Selain itu, peraturan pengadaan pemerintah yang mengharuskan setiap pengadaan barang oleh pemerintah menggunakan produk domestik juga sering digunakan sebagai upaya untuk menghambat impor. Bentuk hambatan lainnya adalah melalui persyaratan konten domestik pada produk tertentu (domestic content requirement). Ketentuan ini mengharuskan para importir mengimpor barang yang mengandung sekian persen komponen domestik.

Contigent Protection: pengenaan pajak atas impor tersebut sebagai bentuk kebijakan proteksi yang dilakukan oleh suatu negara yang dipicu oleh faktor harga dan kemungkinan terjadinya kerugian serius pada industri domestik

Dumping: praktik penjualan suatu barang pada tingkat harga di pasar ekspor yang lebih rendah dari tingkat harga domestik, praktik penjualan suatu barang pada tingkat harga di pasar ekspor yang lebih rendah dari biaya rata-rata produksi barang tersebut

Sporadic dumping: turunnya permintaan di pasar domestik akibat terjadinya siklus bisnis, membuat perusahaan menjual kelebihan produksinya ke pasar ekspor dengan harga yang lebih murah untuk mendorong penjualan Predatory dumping: perusahaan menjual produknya dengan harga yang lebih rendah di pasar ekspor dengan tujuan untuk menekan perusahaan domestik atau mencegah masuknya pesaing baru

Anti dumping: tindakan yang diambil pemerintah berupa pengenaan bea masuk antidumping terhadap barang dumping. Bea masuk antidumping ditetapkan sebesar marjin dumping, selisih antara nilai normal dan harga ekspor dari barang dumping, dan dikenakan hingga dumping berhenti.

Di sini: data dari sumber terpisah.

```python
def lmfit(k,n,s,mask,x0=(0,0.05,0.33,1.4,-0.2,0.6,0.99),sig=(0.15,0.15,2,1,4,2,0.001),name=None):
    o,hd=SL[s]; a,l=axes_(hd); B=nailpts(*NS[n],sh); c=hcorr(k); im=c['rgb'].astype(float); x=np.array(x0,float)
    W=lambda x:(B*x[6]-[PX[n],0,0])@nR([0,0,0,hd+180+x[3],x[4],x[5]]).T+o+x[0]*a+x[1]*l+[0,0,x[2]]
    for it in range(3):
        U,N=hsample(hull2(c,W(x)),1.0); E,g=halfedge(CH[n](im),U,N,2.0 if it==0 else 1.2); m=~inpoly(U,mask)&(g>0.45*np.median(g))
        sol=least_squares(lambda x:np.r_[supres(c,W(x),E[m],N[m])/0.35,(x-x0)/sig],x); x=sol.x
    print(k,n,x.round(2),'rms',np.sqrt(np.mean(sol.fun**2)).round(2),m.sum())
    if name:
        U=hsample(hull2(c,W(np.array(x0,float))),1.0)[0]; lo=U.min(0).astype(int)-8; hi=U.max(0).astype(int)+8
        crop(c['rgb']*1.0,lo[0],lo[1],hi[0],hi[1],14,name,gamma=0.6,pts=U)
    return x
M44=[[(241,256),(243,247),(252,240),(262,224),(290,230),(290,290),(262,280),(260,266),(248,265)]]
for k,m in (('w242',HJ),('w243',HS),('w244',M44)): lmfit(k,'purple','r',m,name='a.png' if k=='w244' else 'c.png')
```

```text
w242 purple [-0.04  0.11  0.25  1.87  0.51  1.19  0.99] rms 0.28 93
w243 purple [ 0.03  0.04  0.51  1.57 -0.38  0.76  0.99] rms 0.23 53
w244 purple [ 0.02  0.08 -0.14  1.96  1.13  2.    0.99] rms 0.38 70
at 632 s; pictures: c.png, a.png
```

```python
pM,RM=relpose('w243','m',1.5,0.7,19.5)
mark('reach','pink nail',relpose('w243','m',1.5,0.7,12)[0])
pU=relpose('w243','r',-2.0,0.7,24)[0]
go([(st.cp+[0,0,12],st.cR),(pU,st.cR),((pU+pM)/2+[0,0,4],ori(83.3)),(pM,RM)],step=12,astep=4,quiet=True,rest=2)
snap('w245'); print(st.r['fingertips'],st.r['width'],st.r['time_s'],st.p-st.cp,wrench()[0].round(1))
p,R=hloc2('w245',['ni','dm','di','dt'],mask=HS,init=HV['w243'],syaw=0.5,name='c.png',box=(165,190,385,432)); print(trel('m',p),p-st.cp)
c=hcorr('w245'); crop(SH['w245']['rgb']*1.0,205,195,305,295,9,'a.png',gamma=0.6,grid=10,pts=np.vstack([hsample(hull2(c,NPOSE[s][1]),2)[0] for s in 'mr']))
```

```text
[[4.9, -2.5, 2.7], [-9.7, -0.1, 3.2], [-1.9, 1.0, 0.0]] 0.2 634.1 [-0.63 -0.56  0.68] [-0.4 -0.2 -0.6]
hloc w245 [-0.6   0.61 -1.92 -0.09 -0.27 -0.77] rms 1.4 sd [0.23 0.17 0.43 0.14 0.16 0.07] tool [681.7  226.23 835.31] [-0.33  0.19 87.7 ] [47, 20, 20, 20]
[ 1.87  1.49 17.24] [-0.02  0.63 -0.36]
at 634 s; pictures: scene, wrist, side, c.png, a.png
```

Subsidi dapat diberikan oleh suatu negara kepada industri dalam negeri, kelompok industri, perusahaan, atau eksportir baik secara langsung maupun tidak langsung dalam bentuk bantuan keuangan ataupun bentuk dukungan terhadap pendapatan dan harga, sehingga dapat meningkatkan ekspor atau menurunkan impor.

Sama seperti tindakan antidumping, pemerintah suatu negara dapat mengenakan tindakan imbalan (countervailing duty atau CVD) terhadap barang impor yang mengandung subsidi, berupa pengenaan bea masuk imbalan.

Tindakan pengamanan (safeguard) adalah tindakan yang diambil pemerintah untuk memulihkan kerugian serius dan/atau mencegah ancaman kerugian serius yang diderita oleh industri dalam negeri sebagai akibat dari lonjakan jumlah barang impor, baik absolut maupun relatif, terhadap barang sejenis atau barang yang secara langsung bersaing degan hasil industri dalam negeri.

Tindakan tersebut dapat berupa pengenaan bea masuk tindakan pengamanan atau kuota dengan tujuan agar industri dalam negeri yang mengalami kerugian serius dan/atau mencegah ancaman kerugian serius dapat melakukan penyesuaian struktural. Selain itu, terdapat tindakan sementara, yakni tindakan yang diambil untuk mencegah terjadinya kerugian dalam masa penyelidikan berupa pengenaan bea masuk tindakan pengamanan sementara.